Réformer
le capitalisme a-t-il aujourd’hui un sens ? Pour répondre
à cette question en passe de revenir dans l’actualité
électorale française, il peut être plein d’enseignements
de remonter le cours de l’histoire, et de se remémorer en les
dépoussiérant les débats qui ont traversé le mouvement
ouvrier, opposant réformistes et révolutionnaires.
Mais il est plus immédiat et tout aussi instructif de se pencher sur
les actes et les intentions de ceux qui, en Europe, se réclament
toujours du socialisme, actuellement au pouvoir ou espérant
prochainement y parvenir.
Cette
éventualité renvoie toujours à la même
interrogation : le pouvoir, oui, mais pourquoi faire ? Ainsi
qu’à une certitude : les temps de crise du capitalisme sont
moins favorables aux sociaux-démocrates, car ils amoindrissent
leurs marges de manoeuvre. De fortes contraintes
économiques et financières restreignent leurs
possibilités de faire du social, sauf bien entendu à
procéder à des remises en cause auxquelles ils ne sont pas
prêts. A sortir d’un cadre qu’ils n’entendent que
réformer, d’un système qu’ils proposent
d’améliorer. Ce qui est paradoxal, puisque la même
situation qui favorise leur venue au pouvoir les empêche de faire la
démonstration du bien fondé de leur stratégie.

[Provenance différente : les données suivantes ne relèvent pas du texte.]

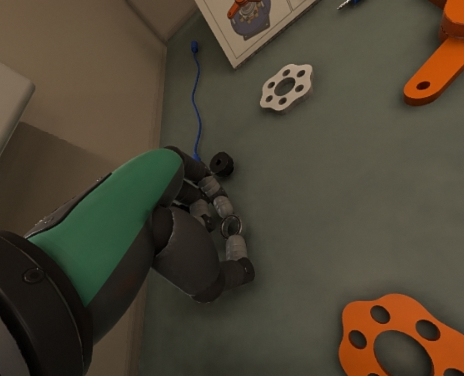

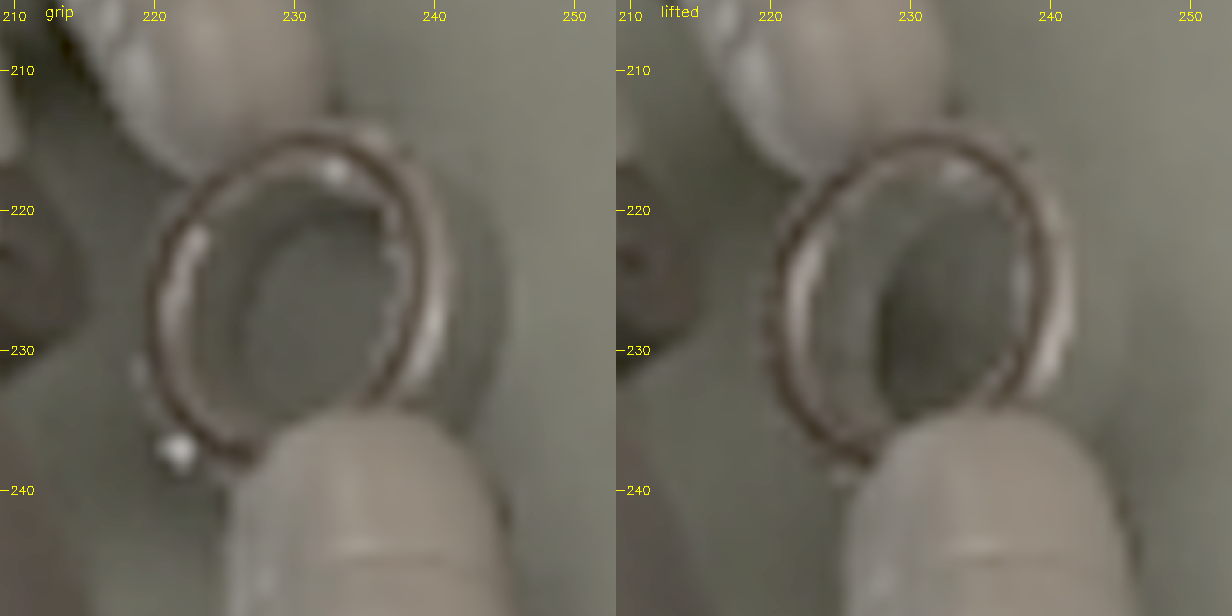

C’est d’ailleurs bien pour cela – argumentent certains
– qu’ils sont appelés au pouvoir, et qu’ils doivent
ensuite le céder, ayant fait la démonstration qu’ils
n’étaient pas porteurs d’une véritable issue aux
problèmes que rencontrent ceux qui les ont élus.
Les
socialistes sont donc encore une fois attendus au tournant : celui de
leur programme, en attendant celui de leur candidat, dans les pays où
des consultations électorales pourraient leur être favorables.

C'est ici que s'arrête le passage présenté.